Когда он упомянул шпагу, я взял ее в руки и, следуя примеру Ньютона, принялся внимательно разглядывать. Он же тем временем открыл ящик маленького комода и стал изучать коробку со свечами. Я взмахнул шпагой в воздухе, как когда-то учил меня учитель фехтования мистер Фигг.
– Это итальянская шпага с ручкой в форме чашки, – сказал я.– Эфес из слоновой кости. Рукоять с глубокими царапинами, украшена гравировкой в виде ползучих растений. Клинок в ромбовидной секции подписан Золингеном, хотя имя мастера, сделавшего шпагу, прочитать невозможно.– Я провел по клинку пальцем.– Острая. Мне представляется, что она принадлежала джентльмену.
– Очень хорошо, – похвалил меня Ньютон.– Если бы миссис Эллен не сказала нам, что шпага принадлежала отцу Мерсера, сейчас мы бы знали все про это оружие.
Продолжая задумчиво разглядывать свечи, Ньютон заметил разочарование, промелькнувшее на моем лице, и улыбнулся.
– Не расстраивайтесь, юноша. Вы сумели сообщить нам одну важную вещь. Мерсер знавал лучшие времена, чем можно предположить, глядя на его жилье.
Я ждал, что он скажет мне что-то интересное про свечи, но он не сделал этого, и любопытство заставило меня подойти и тоже на них взглянуть.
– Они из пчелиного воска, – сказал я.– Мне казалось, в Саутуорке пользуются в основном сальными свечами. Получается, что Мерсер не слишком экономил. Или не потерял вкуса к лучшей жизни.
– Вы двигаетесь вперед семимильными шагами, – проговорил Ньютон.
– Но что означают эти свечи? Какой в них смысл?
– Смысл? – Ньютон положил свечи в ящик и сказал: – Они нужны для того, чтобы было светло.
– И все? – проворчал я, сообразив, что он надо мной потешается.

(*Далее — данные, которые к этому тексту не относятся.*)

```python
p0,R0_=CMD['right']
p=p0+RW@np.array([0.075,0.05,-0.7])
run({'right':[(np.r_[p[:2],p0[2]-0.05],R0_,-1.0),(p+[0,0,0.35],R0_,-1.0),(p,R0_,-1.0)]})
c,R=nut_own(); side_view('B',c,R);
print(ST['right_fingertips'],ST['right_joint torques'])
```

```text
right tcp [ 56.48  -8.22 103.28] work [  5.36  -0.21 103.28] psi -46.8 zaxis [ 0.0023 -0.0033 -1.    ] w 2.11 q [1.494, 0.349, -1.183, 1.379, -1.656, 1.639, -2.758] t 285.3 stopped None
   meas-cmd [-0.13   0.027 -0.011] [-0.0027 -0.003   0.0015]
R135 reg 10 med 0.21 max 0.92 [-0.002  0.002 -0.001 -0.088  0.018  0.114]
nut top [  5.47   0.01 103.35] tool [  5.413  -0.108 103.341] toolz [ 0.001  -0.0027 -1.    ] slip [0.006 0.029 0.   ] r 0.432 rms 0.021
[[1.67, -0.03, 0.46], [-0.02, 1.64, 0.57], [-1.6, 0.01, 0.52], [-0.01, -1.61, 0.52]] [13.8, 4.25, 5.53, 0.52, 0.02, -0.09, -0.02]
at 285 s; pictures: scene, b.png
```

– И все? – Ньютон улыбнулся самой снисходительной из своих улыбок.– Все вещи предстают перед нами благодаря свету. И понимание их – тоже. Если бы страх темноты не наполнял сердце язычника, он бы не стал преклоняться перед фальшивыми богами, такими, как Солнце и Луна, а мог бы научить нас чтить истинного творца и благодетеля, как поступали его предки, которыми правил Ной со своими сыновьями до того, как они предались пороку. Я многое отдал ради того, чтобы понять, что такое свет. Однажды во время эксперимента я чуть было не пожертвовал глазом ради понимания сути этого явления. Я взял тупое шило и установил его между своим глазом и костью так близко к задней стороне глаза, как только смог. А затем надавил на глаз с задней стороны, чтобы получилось искривление, и при этом возникли белые, темные и цветные круги. Какие-то круги были заметнее, когда я продолжал потирать глаз концом шила; но если я не шевелил ни глазом, ни шилом, хотя шила не убирал, круги тускнели и часто исчезали, пока я снова не начинал двигать шилом или глазом. Свет – это все, мой дорогой друг. «И увидел Бог свет, что он хорош; и отделил Бог свет от тьмы». И мы всегда должны следовать его примеру.